Hendler wurde misstrauisch und fragte noch einmal beim Louvre für dieselben Termine nach. Dieses Mal allerdings gab er sich als Leiter einer italienischen und danach einer saudi-arabischen Studentengruppe aus. Und siehe da – für beide standen problemlos Plätze zur Verfügung.

Der israelische Professor war zutiefst geschockt und kurz davor, die Reise abzusagen. Doch stattdessen wandte er sich an französische Freunde der Universität und die Behörden in Paris. Die untersuchen nun, ob es sich bei dem Vorfall um antisemitische Diskriminierung gehandelt habe.

Der Louvre dementierte das sofort und erklärte, man habe ein computergesteuertes Reservierungssystem, das ganz sicher nicht diskriminieren würde. In Sainte-Chapelle würden zwar Menschen die Termine vergeben, doch auch dort sei es schlicht ein Versehen und keine böse Absicht gewesen, hieß es. Professor Hendler will das nicht akzeptieren.

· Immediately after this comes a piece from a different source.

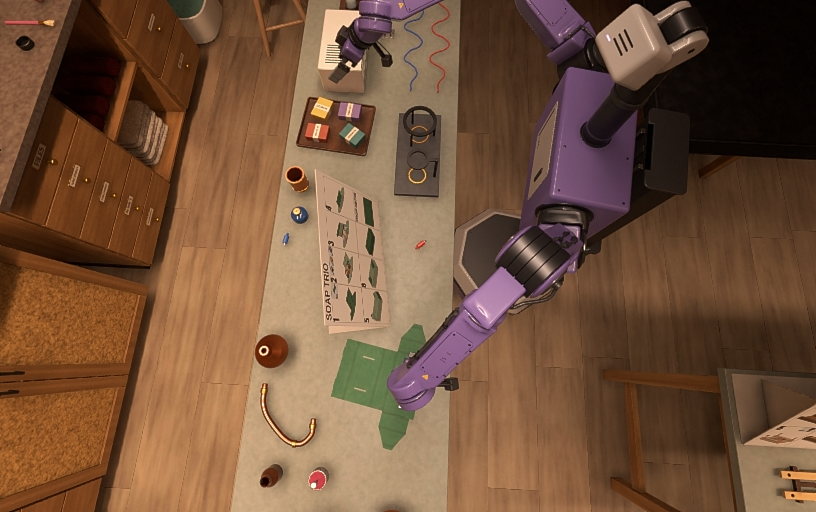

Und ich auch nicht. Zu groß scheint mir der Zufall, dass zwei französische Kulturinstitutionen gleichzeitig Israelis – und ausschließlich Israelis – einen Besuch verweigern. Allerdings würde ich die Erklärung liebend gern glauben. Denn ich kann damit leben, nicht nach Marokko zu reisen. Aber Paris ist wie meine dritte Heimat, ich fühle mich wunderbar in der Stadt, liebe das Flair, die Boulevards und unermesslichen Kunstschätze.

Ich sollte jetzt wohl sagen, dass ich auf alle, die mich nicht wollen, pfeife, dass sie mich mal ... können. Aber da ist auf einmal dieses Gefühl in meiner Magengegend. Und leider ist die Trauer viel stärker als der Trotz.